La llegada de 135 personas exiliadas por un régimen autoritario, que ha arrebatado la libertad a millones, también es un inicio. Entre aquellos que recibimos hay profesores universitarios, religiosos, y muchos otros cuyas identidades aún no son conocidas. Aún así, esas cátedras, esos ministerios religiosos y esas identidades, cualesquiera que sean, han sido arrancadas de un rumbo conocido para ser dispuestas en una realidad totalmente diferente a cambio de una libertad que su propio país no les ha querido dar.

Insisto que esa realidad no es totalmente ajena a la nuestra. Mientras los exiliados políticos nicaragüenses vienen, muchos aquí huyen de otro tipo de autoritarismo igual de dañino, igual de corrupto, igual de letal. El uso del aparato de justicia para perseguir enemigos tiene un espíritu no demasiado alejado de aquel de la dictadura en Nicaragua.

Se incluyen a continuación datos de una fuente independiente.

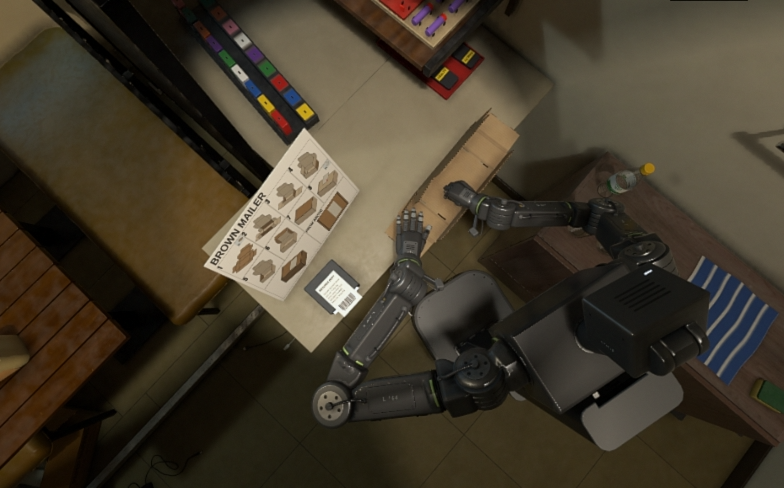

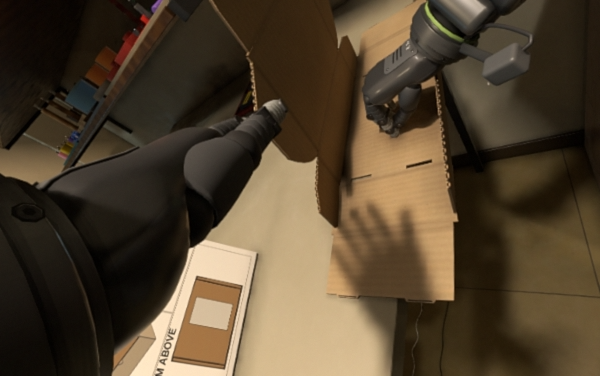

Los artífices detrás de esas partidas han roto sueños y familias con tal de mantener en impunidad a quienes deberían estar tras las rejas porque, para empezar, nunca debieron haber ostentado el poder. 

Irse, en las condiciones que sea, es un acto de profundo coraje. Especialmente cuando se trata de personas obligadas a huir por sus contextos. Quienes nos quedamos debemos una disculpa a aquellas personas valientes que han huido porque el país nunca les pudo dar otra alternativa.

A mí la vida, quizás como una maldición, nunca me ha permitido permanecer impasible ante las cosas que pasan a mi alrededor. Me conmueve profundamente y me enorgullece que nuestro país abra las puertas a quienes han tenido que irse del suyo, al mismo tiempo que me entristece que muchos tengan que irse y tantos otros lo decidan porque es la única forma de buscar un futuro mejor.

En cuanto a mis amigos que se han ido estos meses, quizás estas palabras sean mi humilde forma de agradecerles lo que significan en mi vida, pero también hacerles saber que el privilegio de irse en las condiciones en que lo hacen implica un compromiso que confío en que llevarán con responsabilidad, para construir un país del que no haya que huir.

Guatemala no es solo la suma de los guatemaltecos que permanecemos, es también todos aquellos a los que ha recibido y todos aquellos de los que se ha despedido, con la esperanza de ser un hogar para quienes lo buscan y para quienes lo añoran.